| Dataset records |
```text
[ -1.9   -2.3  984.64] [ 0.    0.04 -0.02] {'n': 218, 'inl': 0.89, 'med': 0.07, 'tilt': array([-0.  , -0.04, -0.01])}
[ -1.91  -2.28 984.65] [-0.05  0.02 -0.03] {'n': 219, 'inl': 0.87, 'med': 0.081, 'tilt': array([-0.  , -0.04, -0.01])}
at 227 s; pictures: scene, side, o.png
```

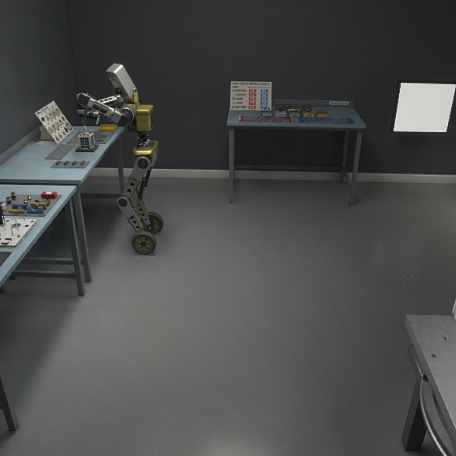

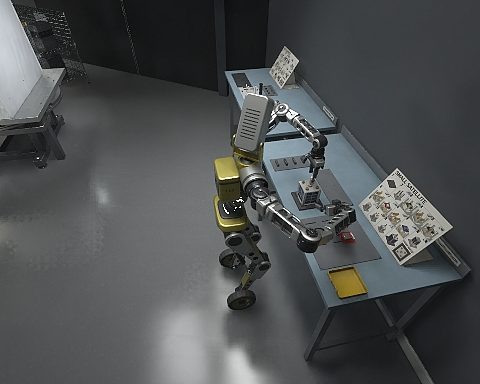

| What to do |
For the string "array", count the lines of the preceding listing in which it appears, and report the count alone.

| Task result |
2